"Iki, sebenarnya ada yang mau aku omongin sama kamu" ujar Sindi.
"Kenapa?"
"Aku mau kita putus. Aku sudah lama ingin mengatakan hal ini padamu"
"Kenapa Sin? Apa aku berbuat salah padamu?"
"Tidak bukan itu. Sebenarnya aku ini sudah capek bersama terus dengan kamu.
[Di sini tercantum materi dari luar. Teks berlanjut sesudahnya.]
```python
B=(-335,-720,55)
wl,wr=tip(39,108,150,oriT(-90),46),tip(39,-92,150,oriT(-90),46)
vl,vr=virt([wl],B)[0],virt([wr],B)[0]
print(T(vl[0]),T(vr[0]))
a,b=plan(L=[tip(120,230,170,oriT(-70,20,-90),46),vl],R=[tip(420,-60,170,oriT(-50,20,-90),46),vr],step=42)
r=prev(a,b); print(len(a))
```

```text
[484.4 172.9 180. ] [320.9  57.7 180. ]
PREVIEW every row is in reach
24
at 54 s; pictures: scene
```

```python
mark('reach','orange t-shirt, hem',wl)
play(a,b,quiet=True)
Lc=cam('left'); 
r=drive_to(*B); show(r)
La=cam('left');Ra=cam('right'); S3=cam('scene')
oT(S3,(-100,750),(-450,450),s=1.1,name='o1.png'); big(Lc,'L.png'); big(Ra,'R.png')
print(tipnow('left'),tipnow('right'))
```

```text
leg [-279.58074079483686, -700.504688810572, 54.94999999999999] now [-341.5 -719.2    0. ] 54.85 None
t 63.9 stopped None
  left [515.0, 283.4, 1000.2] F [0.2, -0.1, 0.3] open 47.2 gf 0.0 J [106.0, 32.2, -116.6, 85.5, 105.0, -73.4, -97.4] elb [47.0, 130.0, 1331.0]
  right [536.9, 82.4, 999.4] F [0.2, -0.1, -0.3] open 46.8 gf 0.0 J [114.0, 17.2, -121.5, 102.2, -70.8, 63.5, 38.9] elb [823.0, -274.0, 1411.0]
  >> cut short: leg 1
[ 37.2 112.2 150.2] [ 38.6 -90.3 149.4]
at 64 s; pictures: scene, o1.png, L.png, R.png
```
Kamu itu selalu tidak ada waktu buatku selalu saja keluargamu yang ada di pikiranmu. Aku merasa seperti pacar yang tidak dianggap"
"Apa kamu menyesal telah berpacaran denganku, Sin?"
"Sebenarnya iya. Secara ekonomi saja kamu itu tidak setara denganku. Kamu miskin Risky. Apa-apa susah. Aku juga malu mengenalkan kamu kepada teman-temanku apalagi orang tuaku."
"Terus mengapa waktu itu kamu menerimaku? Apa cuman karena kasihan?" ujar Rizky dengan emosi yang sudah mulai muncul.
"Iya aku kasihan sama kamu! Puas? Sudahlah kita akhiri saja." Sindi lantas pergi begitu saja meninggalkan Rizky yang masih duduk terpaku diam.
Masalah datang bertubi-tubi kepada Rizky. Ia merasa hidupnya selalu tidak adil.
Hari demi hari berlalu. Rizky tentunya tidak berdiam diri saja menerima kenyataan bahwa dia diberhentikan di tempat ia bekerja. Selama ini ia terus berusaha mencari kerja. Sangat sulit untuk lulusan Sekolah Menengah Pertama sepertinya untuk mendapatkan pekerjaan.